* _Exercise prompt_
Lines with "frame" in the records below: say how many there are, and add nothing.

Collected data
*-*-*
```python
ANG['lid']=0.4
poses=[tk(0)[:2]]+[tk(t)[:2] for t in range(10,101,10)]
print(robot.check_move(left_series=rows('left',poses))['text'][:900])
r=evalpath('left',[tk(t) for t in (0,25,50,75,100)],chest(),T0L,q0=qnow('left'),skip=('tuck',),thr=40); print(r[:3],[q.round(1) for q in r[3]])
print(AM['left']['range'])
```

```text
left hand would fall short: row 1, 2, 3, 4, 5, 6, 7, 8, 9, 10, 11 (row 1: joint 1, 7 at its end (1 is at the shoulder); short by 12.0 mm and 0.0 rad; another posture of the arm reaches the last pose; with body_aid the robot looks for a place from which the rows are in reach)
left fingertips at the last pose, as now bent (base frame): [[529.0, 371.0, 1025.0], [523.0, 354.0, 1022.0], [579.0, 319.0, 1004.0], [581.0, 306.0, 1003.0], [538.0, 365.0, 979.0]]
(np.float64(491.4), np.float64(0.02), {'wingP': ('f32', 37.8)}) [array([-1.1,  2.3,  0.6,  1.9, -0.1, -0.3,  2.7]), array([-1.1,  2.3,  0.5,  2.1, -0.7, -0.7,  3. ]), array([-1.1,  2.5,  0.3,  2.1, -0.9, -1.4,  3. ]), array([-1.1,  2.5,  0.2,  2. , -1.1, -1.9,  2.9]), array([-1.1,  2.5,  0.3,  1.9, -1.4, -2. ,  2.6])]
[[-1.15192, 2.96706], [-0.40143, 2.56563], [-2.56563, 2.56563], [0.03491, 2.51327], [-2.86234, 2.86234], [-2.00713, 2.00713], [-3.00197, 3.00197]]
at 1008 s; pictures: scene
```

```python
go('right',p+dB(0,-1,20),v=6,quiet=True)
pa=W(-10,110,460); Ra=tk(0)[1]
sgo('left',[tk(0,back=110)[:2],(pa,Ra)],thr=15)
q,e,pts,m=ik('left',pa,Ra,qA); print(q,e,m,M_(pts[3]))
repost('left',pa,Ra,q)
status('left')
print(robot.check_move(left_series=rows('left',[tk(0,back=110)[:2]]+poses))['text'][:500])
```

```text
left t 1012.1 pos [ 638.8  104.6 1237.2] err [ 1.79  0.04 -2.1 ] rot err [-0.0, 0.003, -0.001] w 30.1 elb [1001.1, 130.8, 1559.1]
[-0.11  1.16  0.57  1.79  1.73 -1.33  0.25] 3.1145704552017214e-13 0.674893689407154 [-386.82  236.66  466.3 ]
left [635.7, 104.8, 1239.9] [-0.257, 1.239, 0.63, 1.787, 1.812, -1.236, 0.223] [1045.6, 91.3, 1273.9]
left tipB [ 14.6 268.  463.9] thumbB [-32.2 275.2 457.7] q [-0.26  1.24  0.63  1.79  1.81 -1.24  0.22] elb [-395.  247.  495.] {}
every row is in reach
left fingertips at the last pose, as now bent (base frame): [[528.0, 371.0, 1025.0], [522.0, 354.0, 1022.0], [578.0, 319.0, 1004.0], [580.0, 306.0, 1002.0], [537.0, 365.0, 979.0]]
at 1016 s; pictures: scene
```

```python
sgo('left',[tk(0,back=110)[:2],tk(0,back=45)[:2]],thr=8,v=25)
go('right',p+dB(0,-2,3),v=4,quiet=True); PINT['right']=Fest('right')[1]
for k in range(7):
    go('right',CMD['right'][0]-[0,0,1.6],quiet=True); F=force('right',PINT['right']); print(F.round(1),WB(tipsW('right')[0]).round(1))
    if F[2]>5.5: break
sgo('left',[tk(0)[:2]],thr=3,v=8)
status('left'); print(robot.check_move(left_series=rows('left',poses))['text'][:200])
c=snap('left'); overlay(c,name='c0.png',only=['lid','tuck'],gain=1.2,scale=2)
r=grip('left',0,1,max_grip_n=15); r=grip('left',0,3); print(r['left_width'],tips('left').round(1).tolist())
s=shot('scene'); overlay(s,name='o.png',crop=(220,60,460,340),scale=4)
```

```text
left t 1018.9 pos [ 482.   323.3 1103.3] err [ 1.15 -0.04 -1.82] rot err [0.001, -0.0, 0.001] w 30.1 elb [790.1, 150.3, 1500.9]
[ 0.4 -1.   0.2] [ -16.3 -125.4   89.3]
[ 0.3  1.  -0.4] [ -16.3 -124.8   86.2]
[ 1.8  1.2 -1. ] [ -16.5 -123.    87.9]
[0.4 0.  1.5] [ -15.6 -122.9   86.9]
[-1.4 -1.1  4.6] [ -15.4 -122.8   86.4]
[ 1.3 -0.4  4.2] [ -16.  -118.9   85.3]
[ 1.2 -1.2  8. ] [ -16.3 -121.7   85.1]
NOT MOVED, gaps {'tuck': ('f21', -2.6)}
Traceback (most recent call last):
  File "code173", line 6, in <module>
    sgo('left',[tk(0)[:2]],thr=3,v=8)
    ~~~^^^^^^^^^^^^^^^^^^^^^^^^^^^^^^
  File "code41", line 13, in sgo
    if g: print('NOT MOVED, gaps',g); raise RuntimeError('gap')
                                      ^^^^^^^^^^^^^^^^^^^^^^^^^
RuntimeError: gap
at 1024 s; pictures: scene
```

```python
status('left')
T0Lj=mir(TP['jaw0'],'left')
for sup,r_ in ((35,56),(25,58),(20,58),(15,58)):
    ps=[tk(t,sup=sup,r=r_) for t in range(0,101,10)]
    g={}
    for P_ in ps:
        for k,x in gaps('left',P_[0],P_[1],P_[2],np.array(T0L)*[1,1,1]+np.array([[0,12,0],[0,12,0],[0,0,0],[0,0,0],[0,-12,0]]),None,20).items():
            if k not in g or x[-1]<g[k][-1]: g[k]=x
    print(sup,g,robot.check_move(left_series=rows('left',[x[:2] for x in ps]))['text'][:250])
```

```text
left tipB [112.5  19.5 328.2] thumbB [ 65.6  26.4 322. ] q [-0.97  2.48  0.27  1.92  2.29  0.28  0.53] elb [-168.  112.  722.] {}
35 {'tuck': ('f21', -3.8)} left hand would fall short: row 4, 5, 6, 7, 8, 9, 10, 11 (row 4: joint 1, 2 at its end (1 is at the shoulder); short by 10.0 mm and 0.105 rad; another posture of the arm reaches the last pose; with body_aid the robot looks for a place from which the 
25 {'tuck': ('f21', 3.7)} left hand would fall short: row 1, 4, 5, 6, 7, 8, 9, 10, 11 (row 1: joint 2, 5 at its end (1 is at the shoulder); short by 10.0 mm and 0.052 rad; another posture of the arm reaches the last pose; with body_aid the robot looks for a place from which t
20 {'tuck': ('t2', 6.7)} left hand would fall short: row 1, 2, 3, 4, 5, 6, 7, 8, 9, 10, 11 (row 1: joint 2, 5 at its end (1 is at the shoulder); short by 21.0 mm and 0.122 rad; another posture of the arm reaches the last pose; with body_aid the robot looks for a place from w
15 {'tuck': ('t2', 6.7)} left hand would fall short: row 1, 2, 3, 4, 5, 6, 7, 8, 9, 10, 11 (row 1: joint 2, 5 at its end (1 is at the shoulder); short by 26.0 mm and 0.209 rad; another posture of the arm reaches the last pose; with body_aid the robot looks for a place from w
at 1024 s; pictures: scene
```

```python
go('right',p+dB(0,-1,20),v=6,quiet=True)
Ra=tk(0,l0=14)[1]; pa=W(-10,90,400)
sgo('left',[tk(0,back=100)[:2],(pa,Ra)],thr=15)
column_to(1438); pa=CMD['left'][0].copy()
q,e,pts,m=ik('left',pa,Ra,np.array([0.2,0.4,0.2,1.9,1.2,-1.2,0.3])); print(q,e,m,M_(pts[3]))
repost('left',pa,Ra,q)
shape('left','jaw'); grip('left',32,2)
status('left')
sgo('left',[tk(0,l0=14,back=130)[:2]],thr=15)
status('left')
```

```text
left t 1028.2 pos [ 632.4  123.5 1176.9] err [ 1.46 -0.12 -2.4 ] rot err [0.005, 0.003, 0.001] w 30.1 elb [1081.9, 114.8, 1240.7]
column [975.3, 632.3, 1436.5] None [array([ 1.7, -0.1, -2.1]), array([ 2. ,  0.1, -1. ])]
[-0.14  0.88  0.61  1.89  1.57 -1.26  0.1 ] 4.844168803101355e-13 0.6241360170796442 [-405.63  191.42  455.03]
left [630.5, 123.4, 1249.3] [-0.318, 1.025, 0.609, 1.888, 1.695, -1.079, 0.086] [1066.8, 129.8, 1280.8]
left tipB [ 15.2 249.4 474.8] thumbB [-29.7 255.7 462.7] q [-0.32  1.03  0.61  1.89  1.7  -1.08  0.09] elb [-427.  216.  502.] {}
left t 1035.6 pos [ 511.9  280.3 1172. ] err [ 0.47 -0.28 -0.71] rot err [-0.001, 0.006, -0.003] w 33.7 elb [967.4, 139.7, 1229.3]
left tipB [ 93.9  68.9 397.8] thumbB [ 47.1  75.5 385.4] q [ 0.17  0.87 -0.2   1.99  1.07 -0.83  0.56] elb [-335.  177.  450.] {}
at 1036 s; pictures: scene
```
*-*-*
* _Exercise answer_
2